Como herança da escravidão atlântica, as pessoas, no geral, tendem a recusar a presença e a desrespeitar a existência destas religiões e suas manifestações, demonizando-as, criminalizando-as e violando-as. No entanto, a presença da cultura africana no Brasil está nas nossas raízes, no nosso DNA, está no nosso cotidiano e onde talvez nem percebamos.
Comida de santo não é só comida
A diversidade religiosa brasileira se manifesta também na nossa cultura alimentar. A comida desempenha um papel fundamental no Candomblé, por exemplo. Pesquisadores brasileiros destacam que ela se configura como uma das marcas mais representativas da cultura africana, funcionando como um elo de comunicação entre os homens, os Orixás, aos antepassados e a natureza. No universo do Candomblé, a alimentação não é apenas um ato físico, mas um ato sagrado e simbólico, com uma forte carga espiritual e ritualística.
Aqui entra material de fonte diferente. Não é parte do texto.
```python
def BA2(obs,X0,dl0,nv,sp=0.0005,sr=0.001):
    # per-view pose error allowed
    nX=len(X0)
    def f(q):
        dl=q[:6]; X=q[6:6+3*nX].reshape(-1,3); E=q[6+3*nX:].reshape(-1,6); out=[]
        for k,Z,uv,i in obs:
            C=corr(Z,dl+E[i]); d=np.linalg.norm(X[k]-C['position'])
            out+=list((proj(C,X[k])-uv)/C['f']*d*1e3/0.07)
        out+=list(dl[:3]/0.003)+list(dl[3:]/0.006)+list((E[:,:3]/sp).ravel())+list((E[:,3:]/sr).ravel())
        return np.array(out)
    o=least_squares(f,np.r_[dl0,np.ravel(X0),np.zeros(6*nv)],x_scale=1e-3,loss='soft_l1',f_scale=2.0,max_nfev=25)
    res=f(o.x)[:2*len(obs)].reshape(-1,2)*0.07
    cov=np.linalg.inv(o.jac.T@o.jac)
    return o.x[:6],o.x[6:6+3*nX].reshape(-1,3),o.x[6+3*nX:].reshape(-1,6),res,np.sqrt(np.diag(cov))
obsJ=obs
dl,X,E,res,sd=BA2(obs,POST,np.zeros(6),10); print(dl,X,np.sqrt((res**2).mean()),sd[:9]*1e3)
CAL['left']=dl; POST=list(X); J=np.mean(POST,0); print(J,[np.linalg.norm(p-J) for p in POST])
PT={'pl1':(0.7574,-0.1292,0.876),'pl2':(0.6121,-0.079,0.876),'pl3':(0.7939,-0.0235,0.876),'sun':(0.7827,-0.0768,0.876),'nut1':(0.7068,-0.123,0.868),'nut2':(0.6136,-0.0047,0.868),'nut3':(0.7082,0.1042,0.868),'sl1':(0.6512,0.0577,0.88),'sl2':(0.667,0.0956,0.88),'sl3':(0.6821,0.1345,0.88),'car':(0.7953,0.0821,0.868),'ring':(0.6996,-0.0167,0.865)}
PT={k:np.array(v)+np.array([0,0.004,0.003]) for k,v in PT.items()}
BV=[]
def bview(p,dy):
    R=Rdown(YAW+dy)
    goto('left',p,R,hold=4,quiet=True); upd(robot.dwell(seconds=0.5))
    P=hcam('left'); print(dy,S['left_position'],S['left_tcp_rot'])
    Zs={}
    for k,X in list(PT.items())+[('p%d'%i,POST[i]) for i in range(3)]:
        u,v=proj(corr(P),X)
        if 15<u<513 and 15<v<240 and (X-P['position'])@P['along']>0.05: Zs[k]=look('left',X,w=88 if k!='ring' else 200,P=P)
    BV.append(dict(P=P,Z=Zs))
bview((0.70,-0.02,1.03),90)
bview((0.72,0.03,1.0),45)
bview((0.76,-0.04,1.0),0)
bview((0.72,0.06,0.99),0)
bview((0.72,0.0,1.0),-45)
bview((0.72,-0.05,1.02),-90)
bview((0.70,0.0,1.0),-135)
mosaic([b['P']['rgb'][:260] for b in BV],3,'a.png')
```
Um dos principais rituais envolvendo a comida no Candomblé é o “olubajé”, uma cerimônia aberta em que os alimentos são servidos de forma hierárquica, com cada prato colocado em folhas de mamona e saboreado a ritualística que pede a tradição. Cada divindade tem suas próprias restrições alimentares, que vão desde a escolha de tipos específicos de peixe até a exclusão de certos ingredientes, como o caranguejo ou a carne de porco: Iansã: por exemplo, não consome caranguejo ou abóbora, enquanto Oxum rejeita o peixe sem escamas e o tubarão.
Essas regras alimentares não são apenas práticas de respeito aos Orixás, mas também são carregadas de simbologias e segredos que permeiam a tradição oral do Candomblé. A preservação de certos conhecimentos e preceitos alimentares é uma estratégia que integra o grupo. A comida, nesse sentido, se torna um veículo poderoso para fortalecer a união entre os membros da comunidade, como ocorre no ato de “comer junto”, onde a partilha do alimento aumenta o “axé” — a energia vital que circula entre todos.
Se atentar e respeitar essas regras também está ligada à prática de evitar a “quizila”, um termo que se refere ao descuido ou transgressão das normas do Orixá, o que pode prejudicar o praticante de Candomblé e sua conexão espiritual.
A diversidade de práticas alimentares entre os diversos Orixás, assim como as simbologias associadas aos alimentos, reflete a riqueza da tradição afro-brasileira, que se articula por meio de rituais, cânticos e um profundo respeito aos elementos da natureza. No Candomblé, a comida é muito mais do que alimento para o corpo, ela é uma forte ligação entre o sagrado e o humano, onde cada refeição é uma expressão de devoção e aprendizado espiritual.